This article just came across twitter, but is an insider piece so i can only read the first one. Seems interesting though. Anyone have an insider account and would like to share it?

 

1. Handing out too many, over-restrictive no-movement clauses
It's just not realistic anymore to say that teams shouldn't give no-movement clauses to unrestricted free agents because it's all but a requirement to get a player signed. Regardless of whether they're a franchise player or a depth defenseman.

"It's a fait accompli," said one NHL source.

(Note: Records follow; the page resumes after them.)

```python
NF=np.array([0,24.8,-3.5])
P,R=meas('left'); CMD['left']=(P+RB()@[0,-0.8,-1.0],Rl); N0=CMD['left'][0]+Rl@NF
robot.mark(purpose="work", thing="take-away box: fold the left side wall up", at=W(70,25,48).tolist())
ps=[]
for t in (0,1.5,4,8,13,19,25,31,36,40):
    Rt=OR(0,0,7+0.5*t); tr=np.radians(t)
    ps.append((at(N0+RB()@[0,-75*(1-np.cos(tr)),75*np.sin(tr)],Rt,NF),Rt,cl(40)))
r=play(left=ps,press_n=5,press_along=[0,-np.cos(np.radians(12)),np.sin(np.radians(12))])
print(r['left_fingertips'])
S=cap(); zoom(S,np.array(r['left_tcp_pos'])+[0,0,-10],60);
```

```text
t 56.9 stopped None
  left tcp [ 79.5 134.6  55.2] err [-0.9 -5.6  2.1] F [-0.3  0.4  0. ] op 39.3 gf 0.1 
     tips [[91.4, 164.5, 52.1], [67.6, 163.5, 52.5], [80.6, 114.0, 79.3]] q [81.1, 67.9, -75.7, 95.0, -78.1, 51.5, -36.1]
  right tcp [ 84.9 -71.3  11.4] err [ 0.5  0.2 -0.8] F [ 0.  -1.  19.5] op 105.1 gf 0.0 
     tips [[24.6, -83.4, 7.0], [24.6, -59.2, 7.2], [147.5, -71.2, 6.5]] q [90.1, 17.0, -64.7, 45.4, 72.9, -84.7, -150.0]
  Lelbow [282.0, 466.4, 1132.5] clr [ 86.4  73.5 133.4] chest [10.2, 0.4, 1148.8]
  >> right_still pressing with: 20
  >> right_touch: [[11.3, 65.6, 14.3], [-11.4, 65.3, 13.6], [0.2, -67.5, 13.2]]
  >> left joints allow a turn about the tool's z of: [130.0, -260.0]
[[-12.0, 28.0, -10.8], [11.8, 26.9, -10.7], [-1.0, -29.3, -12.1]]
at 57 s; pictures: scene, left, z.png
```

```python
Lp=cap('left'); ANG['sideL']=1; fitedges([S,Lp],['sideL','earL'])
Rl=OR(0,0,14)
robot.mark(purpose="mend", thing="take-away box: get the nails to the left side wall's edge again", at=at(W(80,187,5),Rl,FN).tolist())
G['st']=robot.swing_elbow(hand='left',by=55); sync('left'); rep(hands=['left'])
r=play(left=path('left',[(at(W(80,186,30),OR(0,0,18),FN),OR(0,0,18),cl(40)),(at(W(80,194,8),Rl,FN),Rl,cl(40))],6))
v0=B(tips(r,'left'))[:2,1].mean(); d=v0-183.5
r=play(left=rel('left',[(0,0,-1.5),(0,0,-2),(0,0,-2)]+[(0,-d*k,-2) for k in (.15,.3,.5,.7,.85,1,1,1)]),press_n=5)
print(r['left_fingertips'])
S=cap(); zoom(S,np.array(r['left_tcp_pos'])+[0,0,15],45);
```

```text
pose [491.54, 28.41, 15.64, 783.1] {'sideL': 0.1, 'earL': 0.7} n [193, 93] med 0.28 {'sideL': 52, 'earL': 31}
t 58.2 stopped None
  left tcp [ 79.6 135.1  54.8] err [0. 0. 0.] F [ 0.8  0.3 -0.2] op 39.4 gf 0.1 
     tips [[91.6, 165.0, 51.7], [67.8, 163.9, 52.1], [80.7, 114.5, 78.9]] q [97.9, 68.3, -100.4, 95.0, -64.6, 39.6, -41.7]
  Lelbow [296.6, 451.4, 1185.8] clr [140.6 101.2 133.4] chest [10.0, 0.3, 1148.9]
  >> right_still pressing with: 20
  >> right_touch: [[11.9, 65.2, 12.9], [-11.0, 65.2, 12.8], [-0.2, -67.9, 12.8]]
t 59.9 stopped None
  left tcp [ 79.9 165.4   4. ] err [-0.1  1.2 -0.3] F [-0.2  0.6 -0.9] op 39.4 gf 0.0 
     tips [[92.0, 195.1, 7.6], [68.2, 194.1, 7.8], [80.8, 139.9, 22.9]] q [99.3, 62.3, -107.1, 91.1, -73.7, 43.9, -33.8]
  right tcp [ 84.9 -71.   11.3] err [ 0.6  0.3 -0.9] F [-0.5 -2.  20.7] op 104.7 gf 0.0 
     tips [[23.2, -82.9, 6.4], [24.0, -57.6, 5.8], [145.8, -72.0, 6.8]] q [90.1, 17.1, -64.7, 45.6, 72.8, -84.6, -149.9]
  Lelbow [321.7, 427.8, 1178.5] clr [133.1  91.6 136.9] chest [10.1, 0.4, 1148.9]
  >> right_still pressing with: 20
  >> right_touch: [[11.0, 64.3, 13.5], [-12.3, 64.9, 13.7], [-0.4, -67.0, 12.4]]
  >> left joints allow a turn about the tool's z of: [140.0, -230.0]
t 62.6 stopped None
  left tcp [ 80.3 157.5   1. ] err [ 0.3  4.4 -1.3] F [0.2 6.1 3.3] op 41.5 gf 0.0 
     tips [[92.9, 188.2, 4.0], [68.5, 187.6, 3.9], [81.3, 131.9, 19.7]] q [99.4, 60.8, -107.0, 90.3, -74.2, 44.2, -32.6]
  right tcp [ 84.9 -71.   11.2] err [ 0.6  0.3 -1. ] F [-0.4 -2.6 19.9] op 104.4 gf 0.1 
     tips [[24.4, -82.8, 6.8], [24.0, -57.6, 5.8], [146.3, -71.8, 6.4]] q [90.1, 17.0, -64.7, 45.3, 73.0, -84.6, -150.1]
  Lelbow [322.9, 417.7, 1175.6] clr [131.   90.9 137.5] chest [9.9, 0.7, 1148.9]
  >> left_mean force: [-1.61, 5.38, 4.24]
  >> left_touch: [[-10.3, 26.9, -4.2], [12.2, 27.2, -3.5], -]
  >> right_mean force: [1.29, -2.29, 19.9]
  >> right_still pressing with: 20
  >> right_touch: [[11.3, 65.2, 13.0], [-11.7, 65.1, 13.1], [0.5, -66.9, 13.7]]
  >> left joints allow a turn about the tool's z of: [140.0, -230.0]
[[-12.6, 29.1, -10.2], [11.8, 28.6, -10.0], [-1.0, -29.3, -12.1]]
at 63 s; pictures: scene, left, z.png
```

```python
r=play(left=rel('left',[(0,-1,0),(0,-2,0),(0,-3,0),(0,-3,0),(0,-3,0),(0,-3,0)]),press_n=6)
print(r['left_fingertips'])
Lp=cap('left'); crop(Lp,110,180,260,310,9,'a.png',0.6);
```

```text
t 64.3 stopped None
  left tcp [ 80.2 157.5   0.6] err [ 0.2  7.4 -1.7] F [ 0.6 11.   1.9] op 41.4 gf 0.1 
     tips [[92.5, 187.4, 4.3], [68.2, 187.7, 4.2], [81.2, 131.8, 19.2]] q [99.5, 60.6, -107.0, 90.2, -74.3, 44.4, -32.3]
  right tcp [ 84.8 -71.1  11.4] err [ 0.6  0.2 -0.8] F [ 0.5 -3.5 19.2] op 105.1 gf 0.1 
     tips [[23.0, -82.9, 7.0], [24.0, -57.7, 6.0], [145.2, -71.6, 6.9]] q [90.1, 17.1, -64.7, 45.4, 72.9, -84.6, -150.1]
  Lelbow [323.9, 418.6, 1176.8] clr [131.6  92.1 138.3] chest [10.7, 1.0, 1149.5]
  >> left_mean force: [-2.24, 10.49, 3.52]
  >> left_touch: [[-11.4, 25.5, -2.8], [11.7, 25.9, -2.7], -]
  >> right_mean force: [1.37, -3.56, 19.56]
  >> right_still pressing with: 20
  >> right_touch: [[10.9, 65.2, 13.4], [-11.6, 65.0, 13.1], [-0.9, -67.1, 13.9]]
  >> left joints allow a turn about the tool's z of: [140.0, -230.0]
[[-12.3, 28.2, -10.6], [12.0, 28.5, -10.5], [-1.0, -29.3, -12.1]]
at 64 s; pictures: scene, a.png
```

Calgary GM Jay Feaster's hands were definitely tied in Calgary thanks to a wide range of no-trade restrictions on that roster. The fight has to be in limiting how far reaching the no-trade clause is. And while the players like having the control of a no-trade clause, not everyone on their side of the table thinks they're in the best interest of all the players. One respected agent believes no-movement clauses potentially hurt the overall revenue the league brings in, which in turn cuts into the amount of money players can earn.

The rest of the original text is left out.